To w pełni uzasadnione, bowiem uczelnia cały czas znajduje się w czołówkach światowych rankingów. W 2014 r. „The Hollywood Reporter” umieścił ją na drugim miejscu, po londyńskiej National Film and Television School.
Udostępnione etiudy słynnych absolwentów łódzkiej szkoły są teraz, jak podkreśla medioznawca prof. Wiesław Godzic, doskonałym metriałem dla studentów. – To świetne, że młodzi ludzie mogą skonfrontować się z pracami dawnych mistrzów, że wszystko jest teraz transparentne. To demokratyzacja artyzmu – mówi portalowi tygodnik.tvp.pl medioznawca.

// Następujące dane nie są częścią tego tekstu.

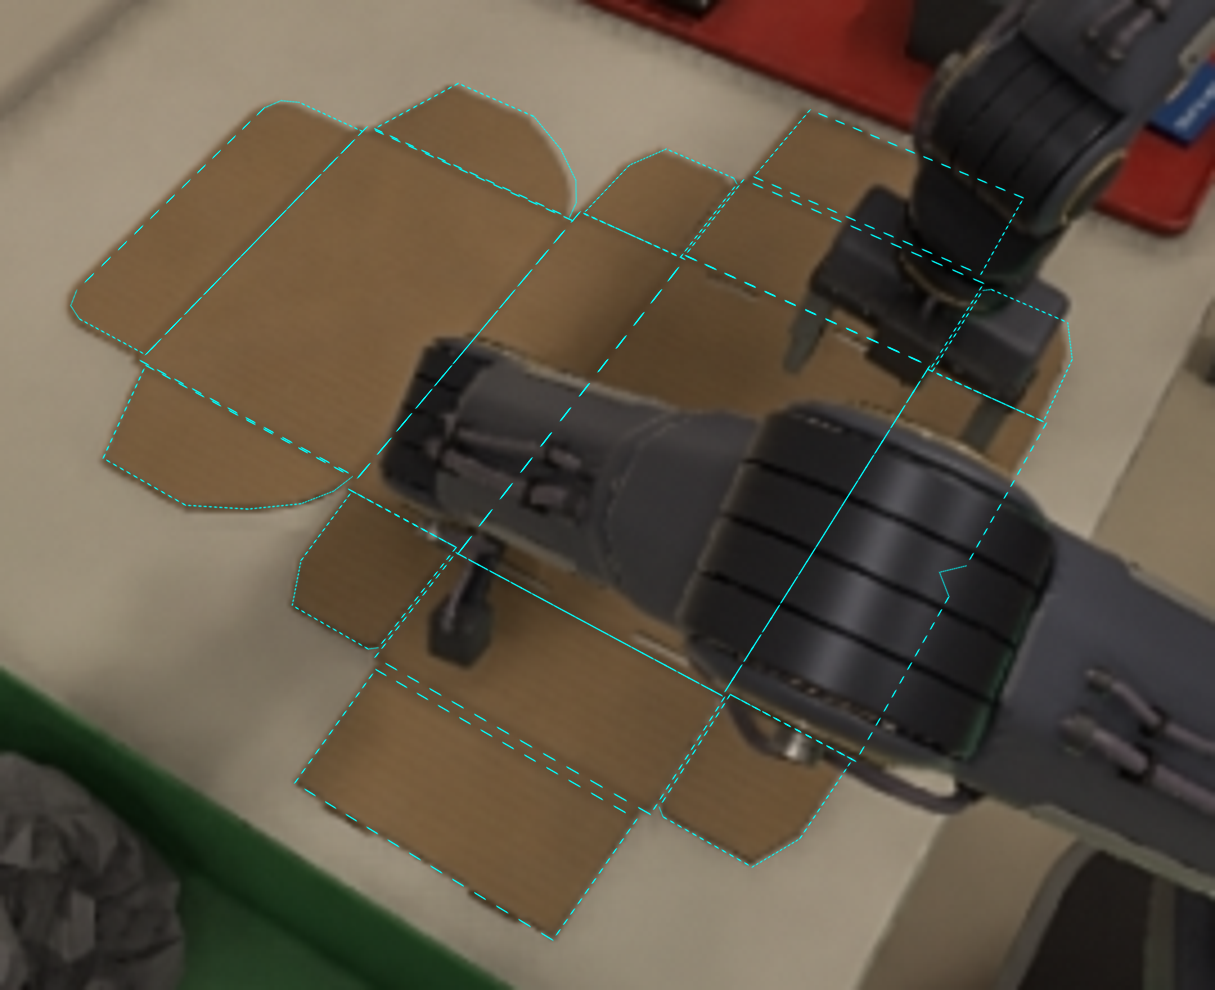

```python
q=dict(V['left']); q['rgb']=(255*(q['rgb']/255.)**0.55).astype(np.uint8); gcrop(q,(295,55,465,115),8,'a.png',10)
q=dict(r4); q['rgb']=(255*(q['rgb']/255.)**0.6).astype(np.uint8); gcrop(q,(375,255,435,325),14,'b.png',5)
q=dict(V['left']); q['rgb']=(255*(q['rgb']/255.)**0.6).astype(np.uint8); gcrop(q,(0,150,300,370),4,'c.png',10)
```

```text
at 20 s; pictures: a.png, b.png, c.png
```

Etiudy są też niezwykłym zapisem świata sprzed kilkudziesięciu lat. – Może przy okazji powstać bardzo ciekawa dyskusja między dawnymi i obecnymi czasami. Młodzi ludzie często nie rozumieją uwarunkowań, stresów i napięć, jakie przed laty dotykały twórców – dodaje prof. Godzic.
Artystyczny ferment kontra PRL
Z jednej bowiem strony – podkreśla medioznawca – „filmówka” oznaczała wolność. – Wolność artystyczną. Była jej oazą. Mówiono wtedy o młodych ludziach, którzy nie chodzili na zajęcia, bo coś innego, twórczego było dla nich ważne i pozwalano im na to. Nie lekceważyli studiów, ale je inaczej pojmowali – tłumaczy prof. Godzic.
Robert Gliński: Markę filmówki tworzą jej absolwenci i twórcy, którzy stają się wykładowcami
– Wiele mówi się o rozmowach studentów z profesorami, otwartych i prawdziwych, które tworzyły artystyczny ferment. I o ojcowskim stosunku mistrzów do uczniów. Ludzie przechodzili tam przez egzaminacyjne sito, bo profesorów zafascynowała jedna ich wypowiedź, zachowanie. Jak się potem okazywało, to były zazwyczaj bardzo trafne decyzje – dodaje medioznawca.
Ale owe swobody w PRL musiały też być czymś okupione – to druga strona tej historii.
Wbrew legendzie o niezależności i wolności szkoły, treść wielu etiud dokumentalnych była, czy też musiała być zgodna z linią robotniczej partii. Studenci pokazywali więc m.in.: jak buduje się „socjalistyczna ojczyzna”, jaką drogę odbywa mleko do mleczarni i co dzieje się w fabrykach. Trzeba jednak brać pod uwagę specyfikę minionych lat.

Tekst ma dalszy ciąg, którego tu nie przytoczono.